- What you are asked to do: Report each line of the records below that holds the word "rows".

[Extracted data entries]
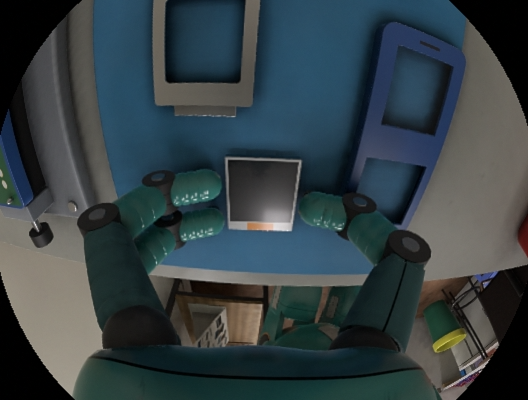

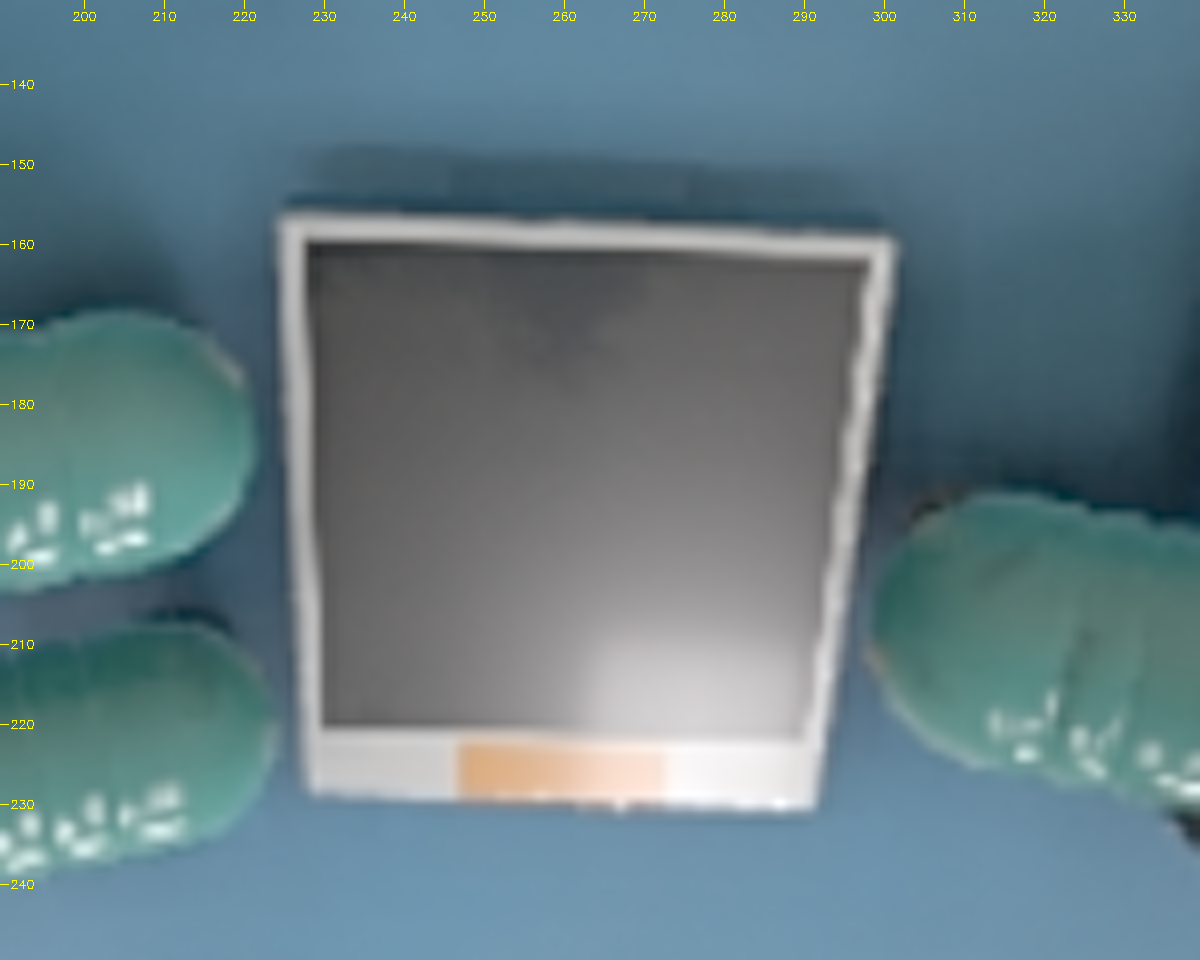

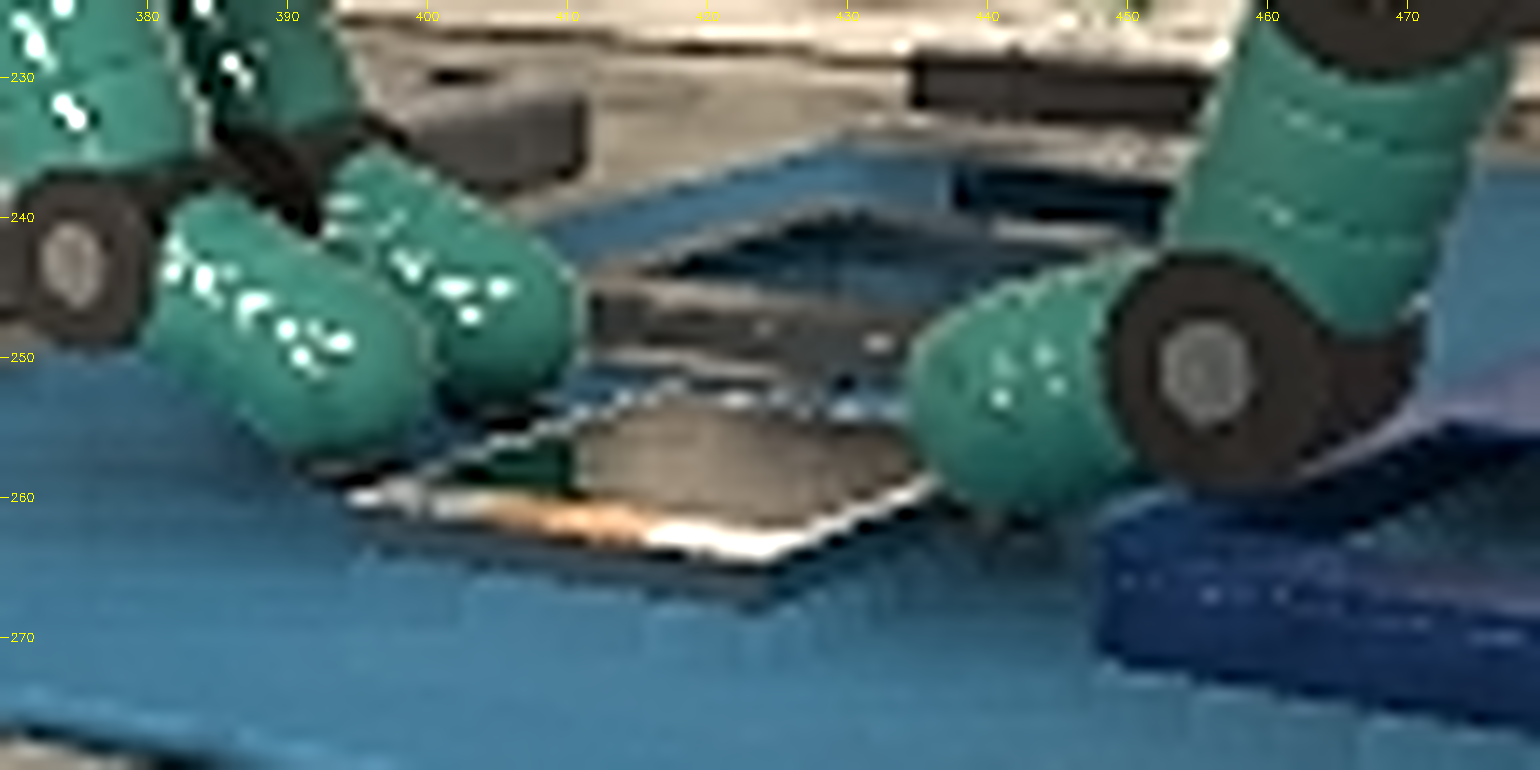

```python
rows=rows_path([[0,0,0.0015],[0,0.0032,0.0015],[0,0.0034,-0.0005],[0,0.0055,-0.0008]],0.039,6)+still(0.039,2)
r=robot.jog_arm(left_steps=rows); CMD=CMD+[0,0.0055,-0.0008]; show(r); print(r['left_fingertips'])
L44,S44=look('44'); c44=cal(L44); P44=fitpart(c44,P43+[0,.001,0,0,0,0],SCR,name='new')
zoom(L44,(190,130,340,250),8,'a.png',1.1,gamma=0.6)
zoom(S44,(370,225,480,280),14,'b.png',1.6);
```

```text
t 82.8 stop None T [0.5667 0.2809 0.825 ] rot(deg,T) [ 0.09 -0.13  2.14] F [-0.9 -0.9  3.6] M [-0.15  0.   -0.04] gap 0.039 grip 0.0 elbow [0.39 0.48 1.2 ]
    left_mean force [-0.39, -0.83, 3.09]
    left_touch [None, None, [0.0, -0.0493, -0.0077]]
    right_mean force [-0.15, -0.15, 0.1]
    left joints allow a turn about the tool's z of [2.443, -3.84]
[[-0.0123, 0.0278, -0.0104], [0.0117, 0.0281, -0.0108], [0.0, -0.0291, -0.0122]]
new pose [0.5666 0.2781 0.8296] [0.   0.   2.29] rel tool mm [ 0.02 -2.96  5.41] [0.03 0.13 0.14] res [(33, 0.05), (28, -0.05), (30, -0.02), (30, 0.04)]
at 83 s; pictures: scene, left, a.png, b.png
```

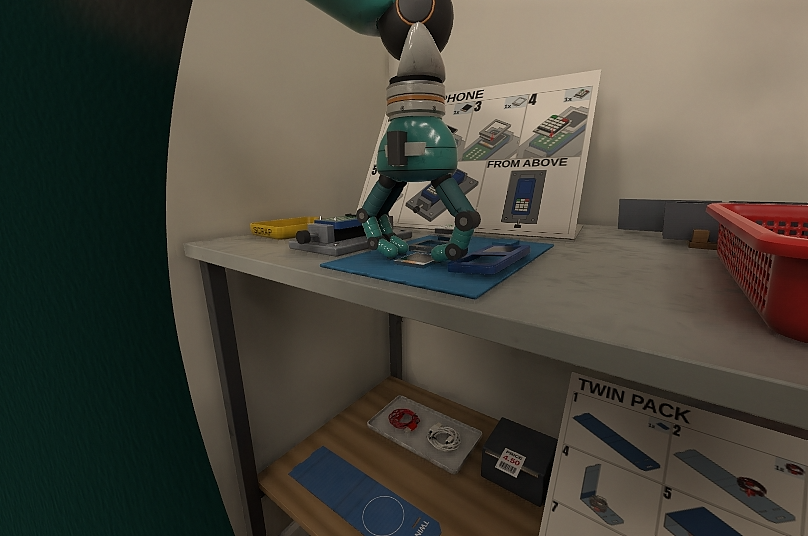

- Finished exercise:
rows=rows_path([[0,0,0.0015],[0,0.0032,0.0015],[0,0.0034,-0.0005],[0,0.0055,-0.0008]],0.039,6)+still(0.039,2)
r=robot.jog_arm(left_steps=rows); CMD=CMD+[0,0.0055,-0.0008]; show(r); print(r['left_fingertips'])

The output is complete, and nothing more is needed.